И, что удивительно, тут же уснул, будто ангел слетевший наложил на веки упокоивающие ласковые ладони.
Юрий, горячась перед юной женой, рвался на Михаила, требовал от Кавгадыя немедленно вступить в битву. Кричал, что сам Узбек велел ему убить Михаила. О том кричать не следовало. Да и не велел Узбек убивать — а так, ежели уж получится… Татарин грыз ноготь и не спешил. До Юрьевой выгоды не было Кавгадыю дела — своя на уме. Ему было жалко своих татар пускать на русские копья — не для того на Русь ходим, чтобы умирать, а лишь для веселия и сайгата. Ноготь так и не поддался зубам, и Кавгадый сплюнул под ноги Юрию пустой слюной…
Юрий досадливо развел руками перед Кончакой — новокрещеной Агафьей: вот, мол, тебе и татары, матушка!..
По обычаю своего племени, Кавгадый сначала решил подъехать к Тверскому с обманом и лестью.
Подъехал: мол, зло сотворил не по злобе и не желая того, а нечаянно, и пришел лишь затем, чтоб сказать тебе, великий Князь русский, что шахиншах Гийас ад-дин Мухаммад Узбек зовет тебя, великий князь, к себе, а то, что ты не в почете ныне, так то временно, хан милостив и ждет тебя, чтоб простить, а еще, великий князь, мол, сынок твой, поди, заждался тебя в Сарае-то…
Михаил Ярославич глядел на красивого, синего от бритья и мороза татарина, что улыбался ему во все зубы, на его тугие черные косы, ровно спадавшие на стороны из-под собольего малахая, и думал, отчего же и этот ордынский князек так уверен, что он умнее его, Тверского?

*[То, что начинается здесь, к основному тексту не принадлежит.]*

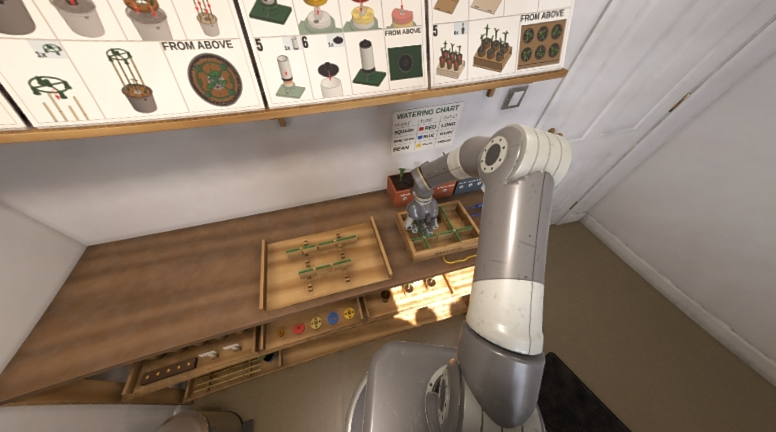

Отчего все они, даже самые глупые из них и никчемные, так уверены в своем непременном превосходстве над русскими? Вся Кавгадыева хитрость была перед князем как на ладони, будто нарочно до бессмысленности проста и очевидна. Видно, в очевидной простоте их хитрости и таилась главная опасность для русского ума, тух же пытавшегося отыскать, что же Подлинное спрятано за той простотой. А за той простотой очевидной, ясной младенцу, более ничего и не было — вот что…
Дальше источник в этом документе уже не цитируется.